礼金について
★高原開発・涌井秀人さん(長野)からのご投稿です。
相談コーナーとも関連しているのですが、
平成17年7月14日、神戸地方裁判所において敷引返還特約に関する判決が出されたのですが、この中で実は大変気になる文言がありました。
(消費者の利益を一方的に害する条項の無効)
第十条 民法、商法その他の法律の公の秩序に関しない規定の適用による場合に比し、消費者の権利を制限し、又は消費者の義務を加重する消費者契約の条項であって、民法第一条第二項に規定する基本原則に反して消費者の利益を一方的に害するものは、無効とする。
に関連するのでしょうが、
賃貸借契約成立の謝礼については、賃貸借契約成立の際、賃借人のみに謝礼の支出を強いることは、賃借人に一方的な負担を負わせるものであり、正当な理由を見いだすことはできない。

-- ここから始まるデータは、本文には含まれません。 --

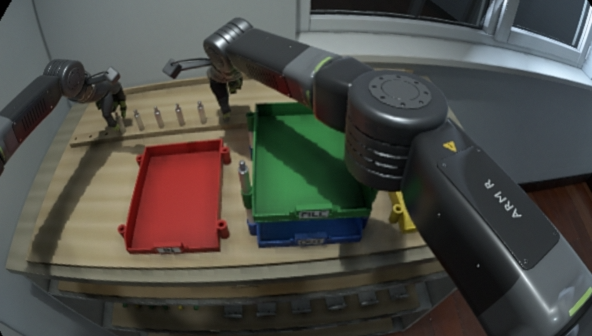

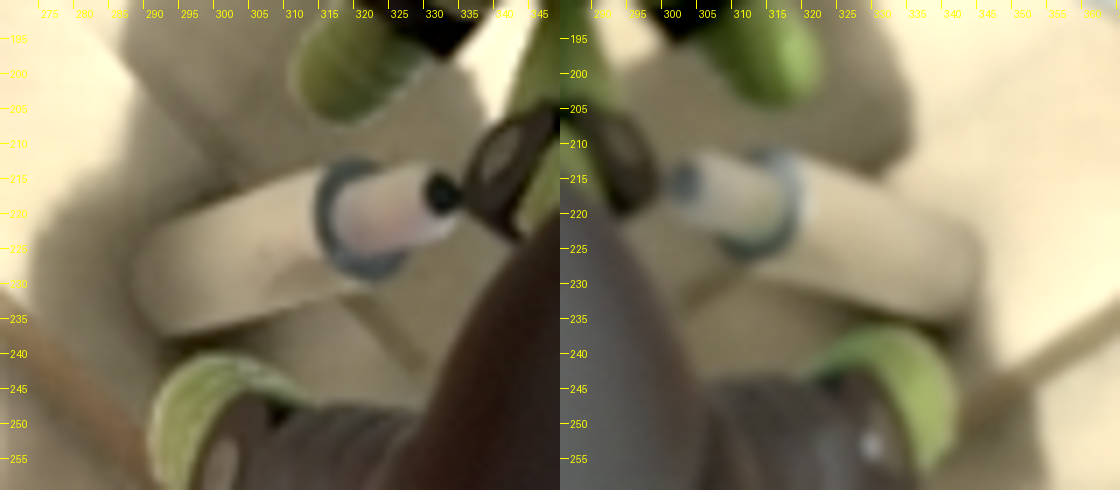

と言う点です。これってモロ礼金の事では無いでしょうか? ひょっとすると礼金は頂けなくなる可能性が有るかもしれない。これと同じ判決が続き、関西の敷引特約が無効となると全国的に礼金も無効となる可能性が有ると思います。もし、礼金を大家が貰う場合は、借主に一方的に不利益では無い理由を付けておく必要を感じます。何だか益々賃貸借契約は難しくなりそうです。